Die Kriminalisierung des Rufs nach Freiheit für Palästina ist eine weitere Stufe in dieser Repressionsspirale. Dabei ist die Behauptung, der Ruf „from the river to the sea“ sei ein „Kennzeichen“ der Hamas, schlicht gelogen.

Die Wurzeln der Parole gehen mindestens bis zur Gründung der Palästinensischen Befreiungsorganisation PLO im Jahr 1964 zurück. In der Palästinensischen Nationalcharta wurde Palästina als das historische britische Mandatsgebiet von 1947 definiert, das vom Fluss Jordan bis zum Mittelmeer reichte. Ausdrücklich wurde zwischen Juden als Religionsgruppe und dem Zionismus als „rassistische“ und „mit dem internationalen Imperialismus“ verbundene „politische Bewegung“ unterschieden. Die Charta erklärte zudem ausdrücklich, dass auch Juden Palästinenser sein können.
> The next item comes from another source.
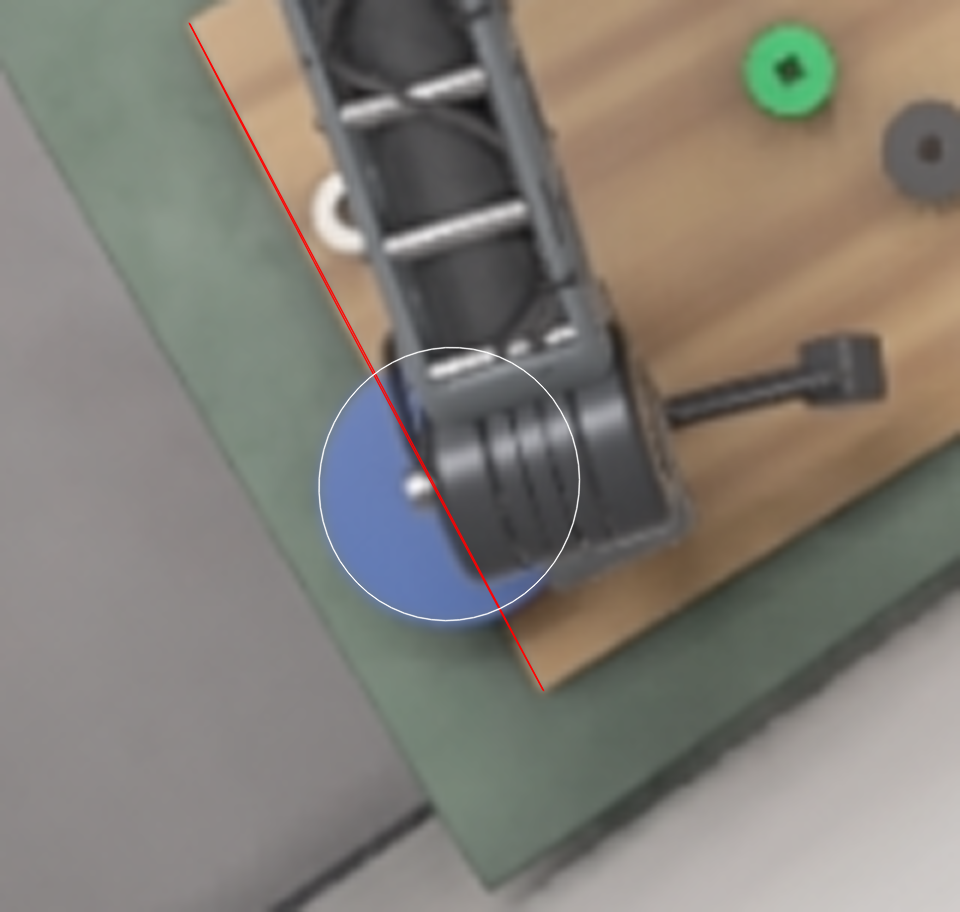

Als Ziel der Palästinenser galt traditionell ein säkulares, demokratisches Palästina ohne Besatzung und Diskriminierung. So erklärte die Fatah von Jassir Arafat, die lange Zeit größte und dominierende Fraktion innerhalb der PLO, im Jahr 1969: „Die Fatah, die Nationale Befreiungsbewegung Palästinas, verkündet feierlich, dass das Endziel ihres Kampfes die Wiederherstellung eines unabhängigen, demokratischen Staates Palästina ist, in dem alle Bürger unabhängig von ihrer Religion die gleichen Rechte genießen werden.“

Die Hamas entstand dagegen erst 1987 als palästinensischer Zweig der Muslimbruderschaft. In ihrer revidierten Charta von 2017 bekennt sie sich ebenfalls zu einem Palästina „vom Fluss Jordan bis zum Mittelmeer“. Damit hat sie nichts Neues erfunden, sondern lediglich eine jahrzehntelange Orientierung palästinensischer Organisationen übernommen.
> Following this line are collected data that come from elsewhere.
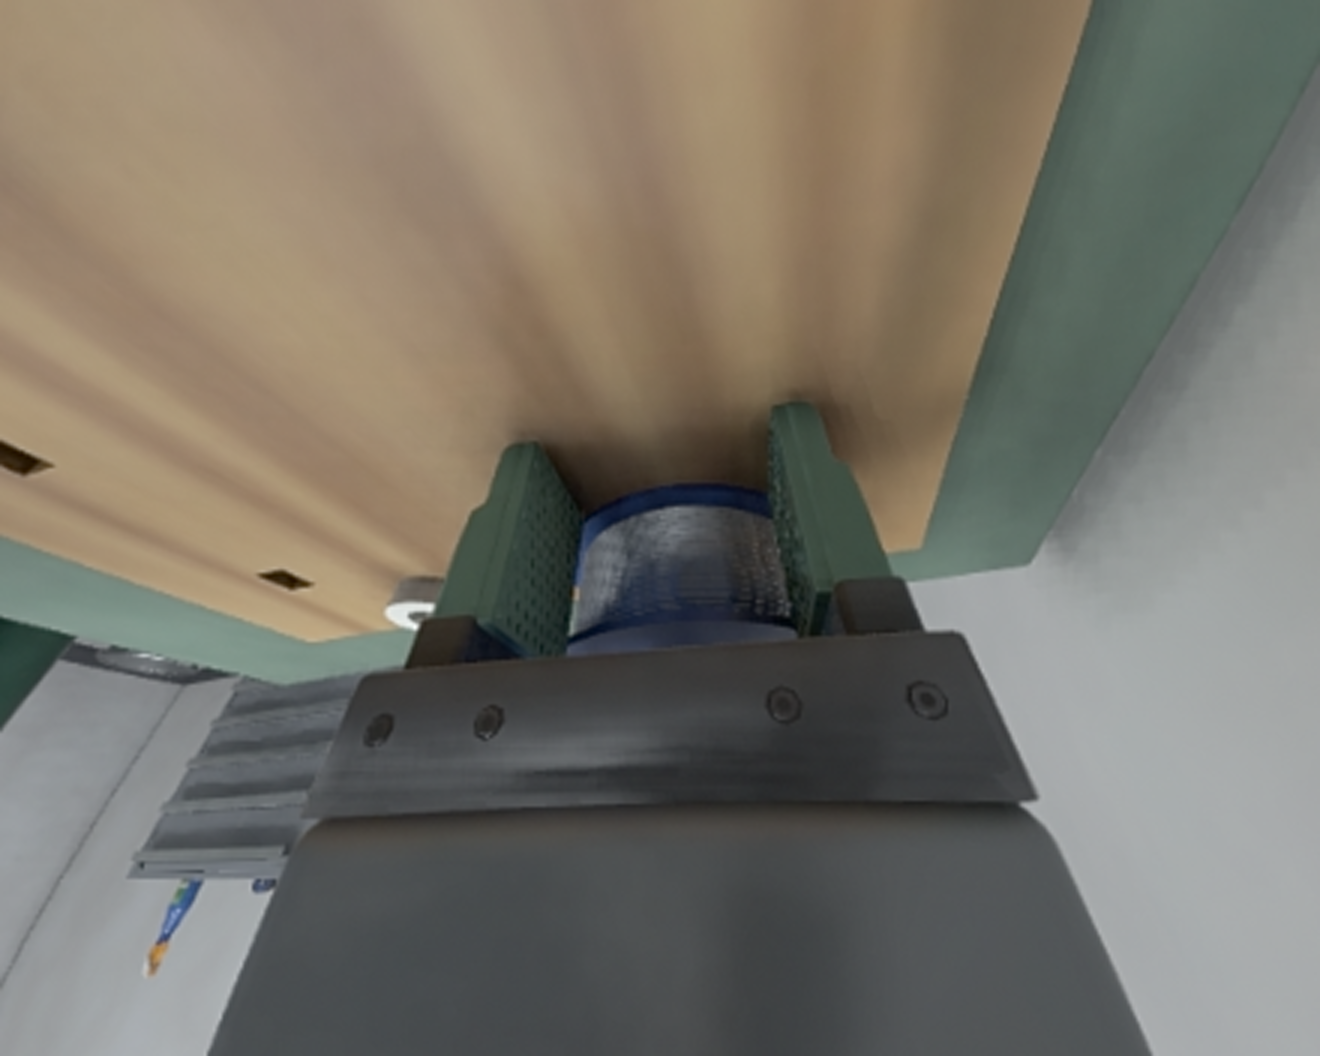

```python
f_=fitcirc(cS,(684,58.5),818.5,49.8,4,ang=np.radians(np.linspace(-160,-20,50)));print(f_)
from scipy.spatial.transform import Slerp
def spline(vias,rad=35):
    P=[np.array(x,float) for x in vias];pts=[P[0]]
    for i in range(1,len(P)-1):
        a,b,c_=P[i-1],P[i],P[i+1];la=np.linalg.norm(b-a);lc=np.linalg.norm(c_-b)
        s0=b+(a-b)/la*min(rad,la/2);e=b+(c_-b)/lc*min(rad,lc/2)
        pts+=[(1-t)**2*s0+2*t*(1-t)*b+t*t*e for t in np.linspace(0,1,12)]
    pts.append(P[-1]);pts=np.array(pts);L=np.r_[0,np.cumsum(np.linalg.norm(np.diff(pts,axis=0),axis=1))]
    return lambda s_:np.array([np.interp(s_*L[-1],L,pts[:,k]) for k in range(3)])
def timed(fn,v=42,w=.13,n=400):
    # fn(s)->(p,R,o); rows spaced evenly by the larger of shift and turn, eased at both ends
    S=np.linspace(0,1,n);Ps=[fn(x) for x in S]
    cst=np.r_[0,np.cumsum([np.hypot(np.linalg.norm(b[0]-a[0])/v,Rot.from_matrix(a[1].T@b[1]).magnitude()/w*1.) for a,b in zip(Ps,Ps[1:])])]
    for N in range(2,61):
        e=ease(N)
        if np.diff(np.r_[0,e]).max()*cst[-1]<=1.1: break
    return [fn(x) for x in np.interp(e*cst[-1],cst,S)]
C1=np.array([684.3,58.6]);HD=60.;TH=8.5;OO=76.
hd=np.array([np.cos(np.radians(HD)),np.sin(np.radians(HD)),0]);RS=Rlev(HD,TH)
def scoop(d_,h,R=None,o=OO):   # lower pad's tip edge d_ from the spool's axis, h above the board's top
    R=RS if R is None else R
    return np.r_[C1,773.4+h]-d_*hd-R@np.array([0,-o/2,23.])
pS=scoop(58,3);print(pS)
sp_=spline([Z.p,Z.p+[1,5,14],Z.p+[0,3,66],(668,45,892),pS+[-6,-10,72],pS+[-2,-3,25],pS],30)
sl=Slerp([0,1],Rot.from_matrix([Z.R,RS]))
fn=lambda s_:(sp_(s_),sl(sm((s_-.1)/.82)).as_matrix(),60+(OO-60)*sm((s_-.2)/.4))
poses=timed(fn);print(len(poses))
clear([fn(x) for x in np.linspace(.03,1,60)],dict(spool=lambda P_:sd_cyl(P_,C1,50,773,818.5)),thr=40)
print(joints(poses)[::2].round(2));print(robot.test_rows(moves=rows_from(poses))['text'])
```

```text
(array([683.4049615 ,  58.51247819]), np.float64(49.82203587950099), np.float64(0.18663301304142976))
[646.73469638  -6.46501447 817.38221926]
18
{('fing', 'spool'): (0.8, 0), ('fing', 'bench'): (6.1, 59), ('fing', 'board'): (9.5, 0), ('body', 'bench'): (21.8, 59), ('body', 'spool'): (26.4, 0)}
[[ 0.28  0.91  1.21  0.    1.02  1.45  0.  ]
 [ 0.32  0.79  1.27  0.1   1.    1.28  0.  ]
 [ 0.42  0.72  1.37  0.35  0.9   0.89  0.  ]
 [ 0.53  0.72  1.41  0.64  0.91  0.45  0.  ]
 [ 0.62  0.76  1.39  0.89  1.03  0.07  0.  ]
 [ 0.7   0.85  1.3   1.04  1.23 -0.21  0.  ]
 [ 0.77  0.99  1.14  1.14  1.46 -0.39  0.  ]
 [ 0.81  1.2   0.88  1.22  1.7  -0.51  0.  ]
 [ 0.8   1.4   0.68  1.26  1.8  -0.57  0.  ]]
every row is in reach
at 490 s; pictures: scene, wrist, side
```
In der Charta der Hamas von 1988 war die Formulierung noch nicht aufgetaucht. Anders als in dieser ersten Charta unterscheidet in der drei Jahrzehnte später entstandenen Fassung auch die Hamas zwischen Judentum und Zionismus. Es heißt dort: „Die Hamas bekräftigt, dass ihr Konflikt mit dem zionistischen Projekt und nicht mit den Juden aufgrund ihrer Religion besteht.“

Auch in der israelischen Politik gab es schon lange vor Gründung der Hamas immer wieder Bezüge auf die Formel „vom Fluss bis zum Meer“. Anders als in der Interpretation der PLO war damit allerdings kein säkularer, demokratischer Staat gemeint, sondern „Eretz Israel“, ein Staat unter jüdischer Vorherrschaft.
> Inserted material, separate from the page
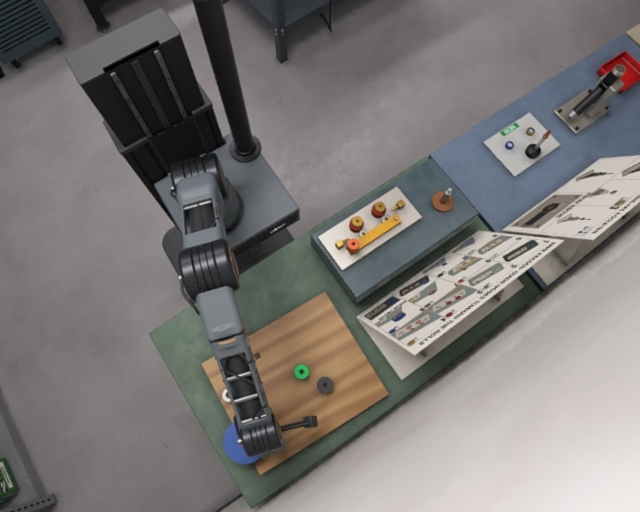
Die heute regierende Likud-Partei von Premierminister Benjamin Netanjahu wurde ausdrücklich auf dieser Grundlage gegründet. Es heißt in ihrer ursprünglichen Plattform von 1977: „Das Recht des jüdischen Volkes auf das Land Israel ist ewig und unbestreitbar und ist mit dem Recht auf Sicherheit und Frieden verbunden; daher werden Judäa und Samaria keiner ausländischen Verwaltung übergeben; zwischen dem Meer und dem Jordan wird es nur israelische Souveränität geben.“

Der heutige Finanzminister Bezalel Smotrich von der Partei „Religiöser Zionismus“, dem auch weitgehend die Siedlungen im Westjordanland unterstehen, hat für einen rechten israelischen Thinktank 2017 einen Aufsatz mit dem Titel „Israel’s decisive Plan“ verfasst, in dem es heißt: „Wir werden deutlich machen, dass unser nationales Streben nach einem jüdischen Staat vom Fluss bis zum Meer eine vollendete Tatsache ist, eine Tatsache, die nicht diskutiert oder verhandelt werden kann.“

Die Anhänger vom Netanjahu und Smotrich in Deutschland müssen allerdings nicht fürchten, dass sie deshalb Besuch von der Staatsanwaltschaft bekommen. Mit einer israelischen Regierung, die die Politik, die Palästinenser zu töten und zu vertreiben, gerade mit mörderischer Gewalt in die Praxis umsetzt, erklärt die Bundesregierung ihre volle Solidarität und unterstützt sie dabei auch militärisch. Wer dagegen dafür protestiert, dass es „zwischen dem Fluss und dem Meer“ Freiheit und Gleichberechtigung statt Besatzung und Apartheid gibt, wird kriminalisiert.